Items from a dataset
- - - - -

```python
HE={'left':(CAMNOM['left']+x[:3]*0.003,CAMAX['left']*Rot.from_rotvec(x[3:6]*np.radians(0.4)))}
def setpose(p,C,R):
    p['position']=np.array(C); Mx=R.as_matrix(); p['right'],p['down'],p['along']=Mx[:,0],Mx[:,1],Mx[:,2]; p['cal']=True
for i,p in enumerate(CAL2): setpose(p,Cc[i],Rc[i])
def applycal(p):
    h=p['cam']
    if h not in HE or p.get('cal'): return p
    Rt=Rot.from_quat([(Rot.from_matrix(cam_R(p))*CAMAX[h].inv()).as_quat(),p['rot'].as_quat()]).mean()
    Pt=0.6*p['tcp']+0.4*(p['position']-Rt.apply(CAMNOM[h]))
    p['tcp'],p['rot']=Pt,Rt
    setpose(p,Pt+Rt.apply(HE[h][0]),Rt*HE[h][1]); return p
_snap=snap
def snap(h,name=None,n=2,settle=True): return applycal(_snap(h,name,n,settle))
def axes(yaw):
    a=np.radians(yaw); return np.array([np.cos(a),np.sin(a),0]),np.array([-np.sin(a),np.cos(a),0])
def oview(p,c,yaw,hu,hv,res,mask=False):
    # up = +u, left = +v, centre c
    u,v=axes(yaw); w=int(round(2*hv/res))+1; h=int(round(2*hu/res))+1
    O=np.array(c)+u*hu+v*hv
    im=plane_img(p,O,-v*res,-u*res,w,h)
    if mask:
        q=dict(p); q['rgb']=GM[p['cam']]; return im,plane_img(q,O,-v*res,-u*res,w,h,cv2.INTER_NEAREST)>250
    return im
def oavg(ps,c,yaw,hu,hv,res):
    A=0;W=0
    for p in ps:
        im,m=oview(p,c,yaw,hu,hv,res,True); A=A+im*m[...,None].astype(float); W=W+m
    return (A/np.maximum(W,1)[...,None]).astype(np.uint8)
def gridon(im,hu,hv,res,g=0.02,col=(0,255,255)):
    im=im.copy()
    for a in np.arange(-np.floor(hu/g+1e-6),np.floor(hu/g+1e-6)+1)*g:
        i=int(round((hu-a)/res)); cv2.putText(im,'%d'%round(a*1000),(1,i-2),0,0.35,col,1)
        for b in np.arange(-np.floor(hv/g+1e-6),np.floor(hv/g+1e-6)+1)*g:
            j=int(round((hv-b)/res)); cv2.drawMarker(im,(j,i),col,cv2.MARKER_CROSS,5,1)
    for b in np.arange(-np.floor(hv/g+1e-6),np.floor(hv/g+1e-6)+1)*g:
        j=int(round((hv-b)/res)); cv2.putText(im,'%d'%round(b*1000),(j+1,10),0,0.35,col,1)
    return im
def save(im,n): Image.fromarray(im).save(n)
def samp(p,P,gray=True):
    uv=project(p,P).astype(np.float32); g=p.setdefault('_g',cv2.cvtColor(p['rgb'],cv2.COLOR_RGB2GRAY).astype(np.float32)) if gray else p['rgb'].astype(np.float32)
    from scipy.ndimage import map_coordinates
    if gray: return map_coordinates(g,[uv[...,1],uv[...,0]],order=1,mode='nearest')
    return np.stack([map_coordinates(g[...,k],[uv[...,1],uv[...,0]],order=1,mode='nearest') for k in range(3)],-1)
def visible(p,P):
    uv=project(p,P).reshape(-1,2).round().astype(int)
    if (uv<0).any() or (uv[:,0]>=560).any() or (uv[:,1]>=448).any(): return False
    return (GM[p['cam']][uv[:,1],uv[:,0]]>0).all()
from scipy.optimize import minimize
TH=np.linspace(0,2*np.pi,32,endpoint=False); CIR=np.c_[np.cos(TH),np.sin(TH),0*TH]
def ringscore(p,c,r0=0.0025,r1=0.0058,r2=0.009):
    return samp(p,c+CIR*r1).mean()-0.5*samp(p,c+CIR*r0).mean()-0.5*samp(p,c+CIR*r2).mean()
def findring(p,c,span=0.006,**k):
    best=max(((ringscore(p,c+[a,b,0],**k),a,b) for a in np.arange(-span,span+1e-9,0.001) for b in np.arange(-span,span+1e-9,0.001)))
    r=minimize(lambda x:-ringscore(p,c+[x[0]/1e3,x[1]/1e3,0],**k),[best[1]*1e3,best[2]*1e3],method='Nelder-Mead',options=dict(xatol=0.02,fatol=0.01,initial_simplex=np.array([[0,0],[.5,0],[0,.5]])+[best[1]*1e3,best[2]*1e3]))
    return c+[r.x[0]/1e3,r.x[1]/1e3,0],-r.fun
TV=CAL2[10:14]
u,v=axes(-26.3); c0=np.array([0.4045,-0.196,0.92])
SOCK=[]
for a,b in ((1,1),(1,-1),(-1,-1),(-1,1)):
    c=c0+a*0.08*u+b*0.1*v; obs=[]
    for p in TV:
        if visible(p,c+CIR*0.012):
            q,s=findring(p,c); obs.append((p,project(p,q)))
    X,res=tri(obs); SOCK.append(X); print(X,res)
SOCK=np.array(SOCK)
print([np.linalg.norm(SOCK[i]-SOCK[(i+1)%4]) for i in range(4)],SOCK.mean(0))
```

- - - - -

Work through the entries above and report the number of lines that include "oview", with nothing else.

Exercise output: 2